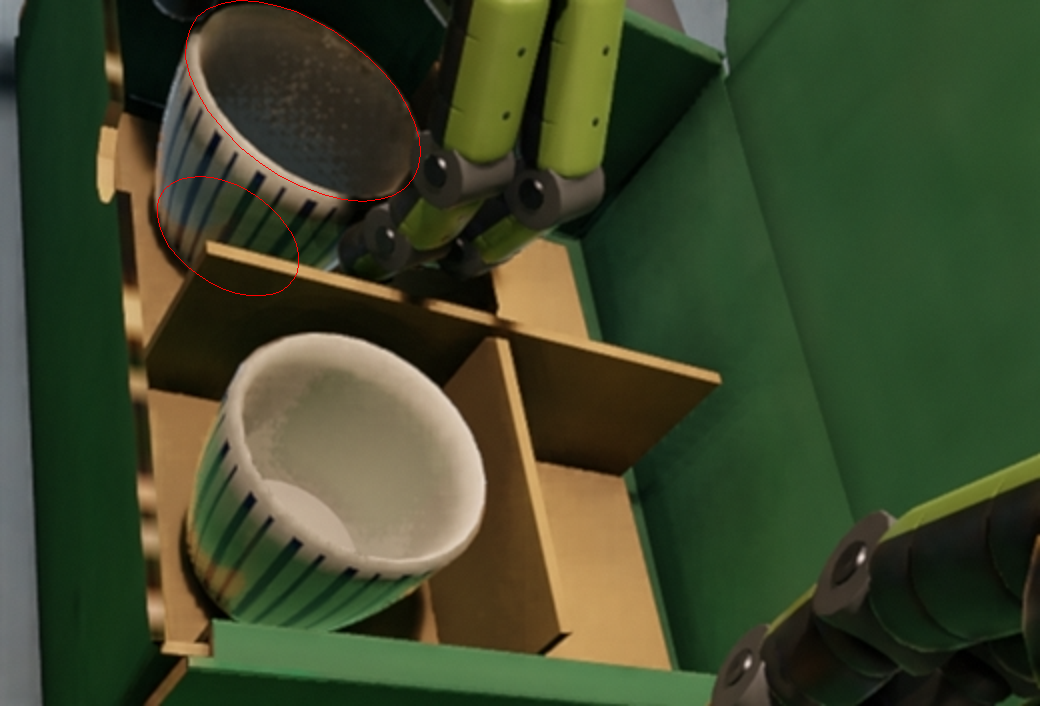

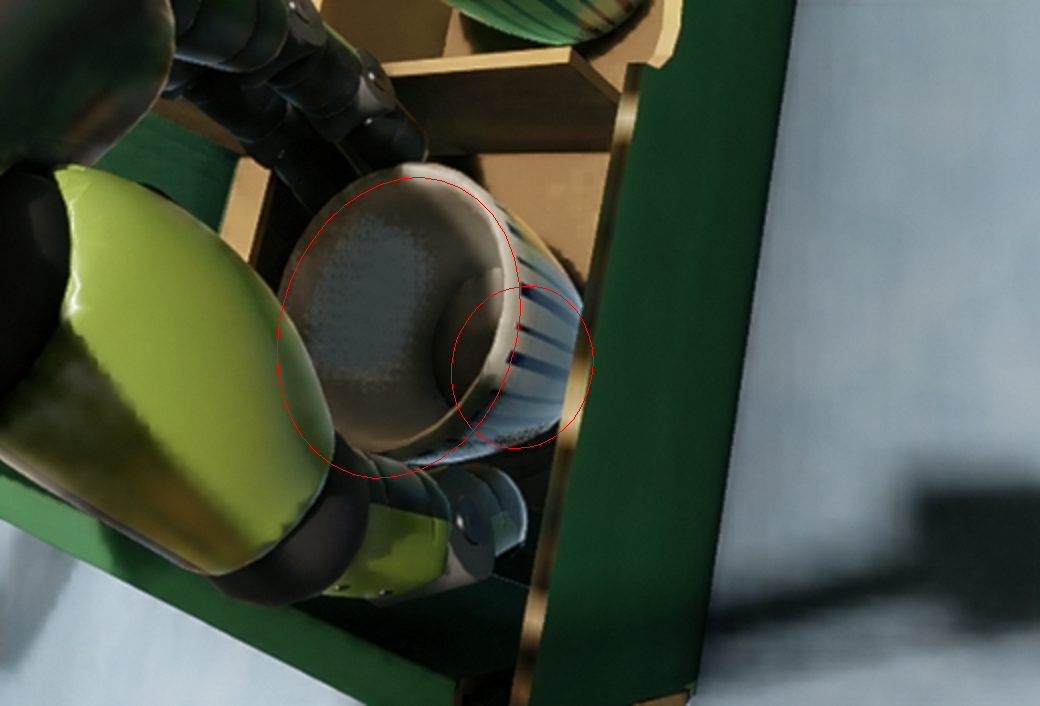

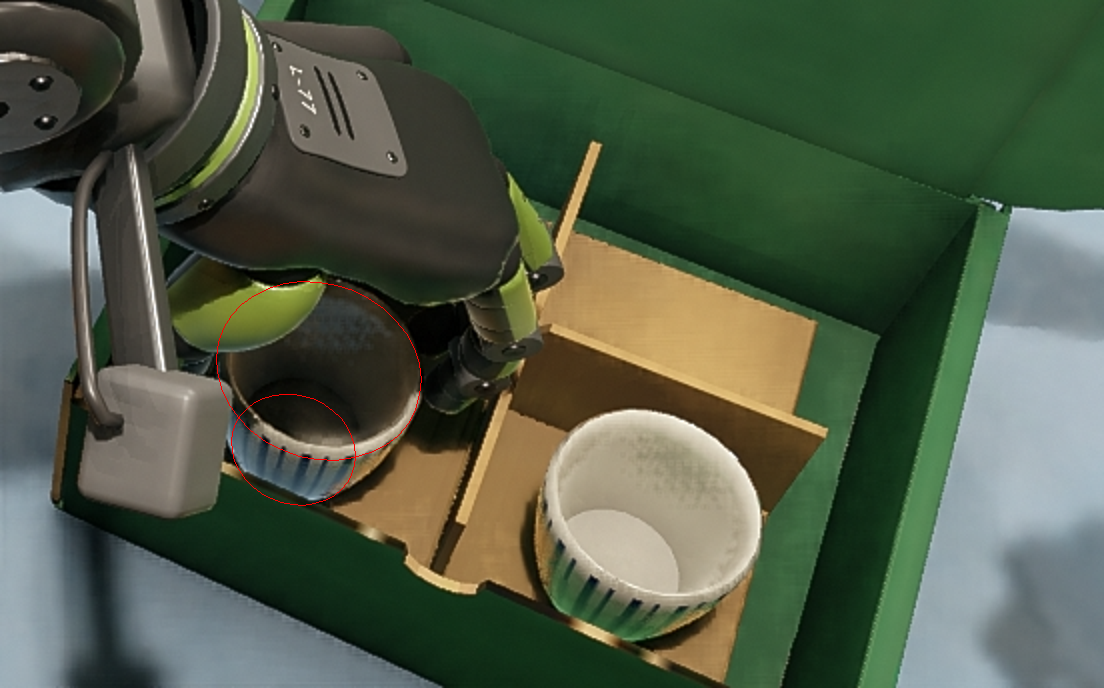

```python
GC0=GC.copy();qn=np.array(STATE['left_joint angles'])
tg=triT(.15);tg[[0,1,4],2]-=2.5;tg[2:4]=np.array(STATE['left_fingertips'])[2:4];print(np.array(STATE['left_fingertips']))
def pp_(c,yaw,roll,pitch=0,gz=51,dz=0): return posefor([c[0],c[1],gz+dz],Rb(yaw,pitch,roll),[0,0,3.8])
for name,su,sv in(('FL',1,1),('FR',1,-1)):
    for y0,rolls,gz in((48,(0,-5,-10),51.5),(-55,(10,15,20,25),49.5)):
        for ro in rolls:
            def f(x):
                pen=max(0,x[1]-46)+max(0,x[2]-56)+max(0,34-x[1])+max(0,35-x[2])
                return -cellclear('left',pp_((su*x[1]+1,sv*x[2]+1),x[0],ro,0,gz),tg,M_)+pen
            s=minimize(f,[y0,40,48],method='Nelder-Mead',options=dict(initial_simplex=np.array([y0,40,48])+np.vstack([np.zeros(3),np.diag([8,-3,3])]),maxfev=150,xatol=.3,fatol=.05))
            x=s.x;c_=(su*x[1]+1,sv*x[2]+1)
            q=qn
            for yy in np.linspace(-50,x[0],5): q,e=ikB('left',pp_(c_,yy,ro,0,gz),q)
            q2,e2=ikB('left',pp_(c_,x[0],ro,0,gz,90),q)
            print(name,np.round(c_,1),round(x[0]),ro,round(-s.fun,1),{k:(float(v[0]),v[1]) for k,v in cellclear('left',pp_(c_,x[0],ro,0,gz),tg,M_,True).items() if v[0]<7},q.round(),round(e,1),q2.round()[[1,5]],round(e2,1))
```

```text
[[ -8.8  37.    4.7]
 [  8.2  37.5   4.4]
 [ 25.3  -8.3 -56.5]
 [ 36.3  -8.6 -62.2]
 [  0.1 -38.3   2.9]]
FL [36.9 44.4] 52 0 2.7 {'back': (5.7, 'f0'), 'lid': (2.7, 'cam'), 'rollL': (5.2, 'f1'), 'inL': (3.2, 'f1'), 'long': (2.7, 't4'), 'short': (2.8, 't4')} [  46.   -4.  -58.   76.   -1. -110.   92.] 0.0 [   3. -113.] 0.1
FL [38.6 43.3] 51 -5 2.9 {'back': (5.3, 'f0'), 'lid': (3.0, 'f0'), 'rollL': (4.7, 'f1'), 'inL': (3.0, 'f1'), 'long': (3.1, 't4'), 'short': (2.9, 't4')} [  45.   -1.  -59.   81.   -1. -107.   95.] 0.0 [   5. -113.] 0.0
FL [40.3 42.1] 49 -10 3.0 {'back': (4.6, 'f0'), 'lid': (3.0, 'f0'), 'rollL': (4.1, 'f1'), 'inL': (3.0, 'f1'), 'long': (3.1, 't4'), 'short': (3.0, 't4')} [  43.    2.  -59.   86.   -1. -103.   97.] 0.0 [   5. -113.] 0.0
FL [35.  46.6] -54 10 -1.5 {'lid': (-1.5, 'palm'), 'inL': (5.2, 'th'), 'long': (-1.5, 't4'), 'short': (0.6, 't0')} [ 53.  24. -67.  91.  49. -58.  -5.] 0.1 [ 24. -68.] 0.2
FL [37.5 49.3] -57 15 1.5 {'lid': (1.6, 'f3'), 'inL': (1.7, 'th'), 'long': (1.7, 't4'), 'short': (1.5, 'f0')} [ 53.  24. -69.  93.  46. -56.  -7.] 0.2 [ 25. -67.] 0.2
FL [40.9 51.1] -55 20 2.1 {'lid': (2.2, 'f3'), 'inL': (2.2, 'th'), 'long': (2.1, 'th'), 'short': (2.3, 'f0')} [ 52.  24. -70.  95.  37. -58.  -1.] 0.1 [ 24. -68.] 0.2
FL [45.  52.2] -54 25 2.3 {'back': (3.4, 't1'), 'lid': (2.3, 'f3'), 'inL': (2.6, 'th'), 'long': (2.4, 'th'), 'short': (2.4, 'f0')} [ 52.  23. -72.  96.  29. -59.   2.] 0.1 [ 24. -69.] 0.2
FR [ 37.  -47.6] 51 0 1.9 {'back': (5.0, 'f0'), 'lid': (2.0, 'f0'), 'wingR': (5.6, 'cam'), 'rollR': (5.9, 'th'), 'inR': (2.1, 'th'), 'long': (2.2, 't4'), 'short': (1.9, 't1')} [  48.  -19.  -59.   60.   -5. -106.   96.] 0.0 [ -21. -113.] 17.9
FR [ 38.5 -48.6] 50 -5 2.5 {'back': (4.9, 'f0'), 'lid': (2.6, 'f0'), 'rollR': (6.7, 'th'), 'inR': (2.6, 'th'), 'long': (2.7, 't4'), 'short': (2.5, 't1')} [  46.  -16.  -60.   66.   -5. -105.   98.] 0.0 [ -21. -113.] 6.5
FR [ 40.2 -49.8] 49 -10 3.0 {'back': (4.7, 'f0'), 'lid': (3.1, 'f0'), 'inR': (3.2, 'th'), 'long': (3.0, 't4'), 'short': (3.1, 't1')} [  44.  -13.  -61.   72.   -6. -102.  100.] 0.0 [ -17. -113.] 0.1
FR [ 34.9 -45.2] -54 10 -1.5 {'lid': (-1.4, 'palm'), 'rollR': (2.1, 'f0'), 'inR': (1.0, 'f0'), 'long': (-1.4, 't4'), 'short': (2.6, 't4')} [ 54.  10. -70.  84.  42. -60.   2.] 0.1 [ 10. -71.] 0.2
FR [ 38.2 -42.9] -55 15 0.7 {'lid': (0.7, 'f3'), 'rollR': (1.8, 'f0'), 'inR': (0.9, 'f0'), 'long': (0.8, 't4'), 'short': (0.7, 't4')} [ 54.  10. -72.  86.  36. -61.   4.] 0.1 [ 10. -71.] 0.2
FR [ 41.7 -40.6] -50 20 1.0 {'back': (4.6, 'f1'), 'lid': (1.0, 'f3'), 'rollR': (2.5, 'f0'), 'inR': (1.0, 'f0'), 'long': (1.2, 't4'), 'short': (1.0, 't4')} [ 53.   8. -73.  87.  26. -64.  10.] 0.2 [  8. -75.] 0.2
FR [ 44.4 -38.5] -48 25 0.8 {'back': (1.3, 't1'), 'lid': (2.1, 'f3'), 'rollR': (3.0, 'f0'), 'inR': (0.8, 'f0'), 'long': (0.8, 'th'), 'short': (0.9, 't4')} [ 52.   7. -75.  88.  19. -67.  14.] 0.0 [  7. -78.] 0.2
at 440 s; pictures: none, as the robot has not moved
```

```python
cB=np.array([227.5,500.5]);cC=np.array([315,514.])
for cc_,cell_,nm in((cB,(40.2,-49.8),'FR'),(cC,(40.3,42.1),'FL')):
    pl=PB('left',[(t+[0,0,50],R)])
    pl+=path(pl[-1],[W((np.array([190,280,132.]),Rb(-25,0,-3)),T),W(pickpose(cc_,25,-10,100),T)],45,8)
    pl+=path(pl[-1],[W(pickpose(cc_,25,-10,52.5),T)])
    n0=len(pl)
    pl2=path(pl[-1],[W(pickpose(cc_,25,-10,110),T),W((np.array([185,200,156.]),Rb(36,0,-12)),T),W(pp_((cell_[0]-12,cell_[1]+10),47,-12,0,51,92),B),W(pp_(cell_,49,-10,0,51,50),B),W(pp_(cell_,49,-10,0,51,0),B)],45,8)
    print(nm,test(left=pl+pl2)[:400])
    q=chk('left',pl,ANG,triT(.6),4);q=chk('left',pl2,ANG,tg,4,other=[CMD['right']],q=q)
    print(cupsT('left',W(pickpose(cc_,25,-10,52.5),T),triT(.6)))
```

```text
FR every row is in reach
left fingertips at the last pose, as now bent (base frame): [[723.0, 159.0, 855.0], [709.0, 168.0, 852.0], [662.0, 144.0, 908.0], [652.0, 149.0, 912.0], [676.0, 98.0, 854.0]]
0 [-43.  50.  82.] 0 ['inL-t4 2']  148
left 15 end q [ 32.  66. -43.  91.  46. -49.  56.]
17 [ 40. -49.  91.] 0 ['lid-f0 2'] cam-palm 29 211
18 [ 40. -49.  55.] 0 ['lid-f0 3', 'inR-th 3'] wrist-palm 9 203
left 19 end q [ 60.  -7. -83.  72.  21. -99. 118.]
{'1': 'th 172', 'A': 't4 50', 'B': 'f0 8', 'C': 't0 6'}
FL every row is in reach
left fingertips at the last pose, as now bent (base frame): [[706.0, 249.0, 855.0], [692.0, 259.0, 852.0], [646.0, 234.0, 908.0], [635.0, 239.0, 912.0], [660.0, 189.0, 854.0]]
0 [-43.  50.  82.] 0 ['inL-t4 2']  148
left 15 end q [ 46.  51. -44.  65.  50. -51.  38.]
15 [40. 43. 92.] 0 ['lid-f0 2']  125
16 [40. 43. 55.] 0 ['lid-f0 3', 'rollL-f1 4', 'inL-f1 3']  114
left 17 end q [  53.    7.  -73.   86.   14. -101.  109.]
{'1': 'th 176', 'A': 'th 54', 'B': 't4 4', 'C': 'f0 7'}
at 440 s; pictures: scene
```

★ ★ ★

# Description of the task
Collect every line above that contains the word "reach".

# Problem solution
FR every row is in reach
FL every row is in reach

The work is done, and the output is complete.